Saturday, December 19, 2009

 

Madmen Across the Water

(Hildebrand chocolate card, c. 1900)

I'm in this week's New Scientist with a brief history of aquatic pedestrianism:
The first well-documented walk on water came in 1844, when Robert Kjellberg and Tonnes Balcken glided through Hanover on pontoon shoes made of thinly beaten metal. They showed that it was possible to carry a heavy knapsack and fire a rifle without sinking and taught the local army garrison how to use their invention. While no water-walking army materialised, Kjellberg was soon touring England as the "Water King". His exhibitions captured the Victorian imagination, and imitators around the world followed in his sloshing footsteps.

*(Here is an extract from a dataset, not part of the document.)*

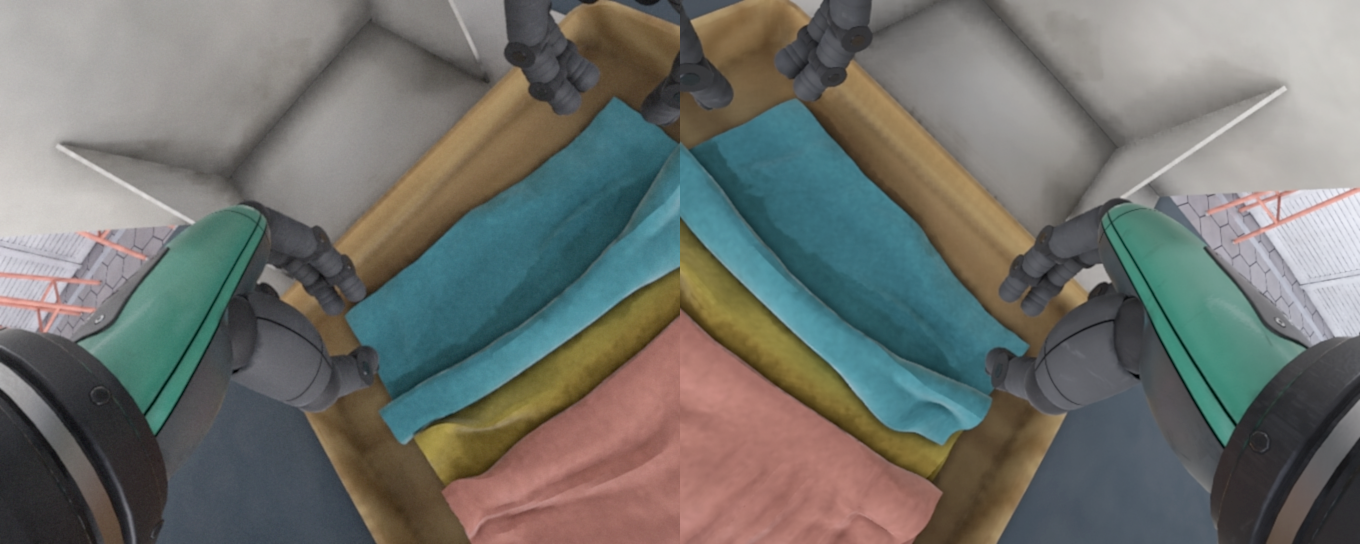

"Anybody can do it. It may be, that before long... the shining path marked out upon the waters by the silvery beams of the moon will become a fashionable promenade," declared the Toronto Globe after witnessing a local water-walker striding the Don River in 1854. "No stones will be there to vex those troubled with tender feet, no bruises can result from a fall, no danger is to be apprehended from carelessly driven cabs, or viciously given dogs."

Yet the idea of waterborne warfare was never far away. The same account foresaw "the crossing of armies over rivers", and in 1910 inventor Luigi Rissi taught an Italian soldier to fire a rifle from "hydro skis". Oldrieve's contribution was perhaps more fanciful than practical: during his [1898] walk in New York harbour he calmly lit sticks of dynamite with his cigar and tossed them into the East river, where they sent spectacular fountains shooting 20 metres into the air.

"Professor" Charles W. Oldreive was one of the most popular water-walkers, and eventually capped off his exploits by winning a $5000 bet in 1907 to walk down the Ohio and Mississippi Rivers, from Cincinatti to New Orleans.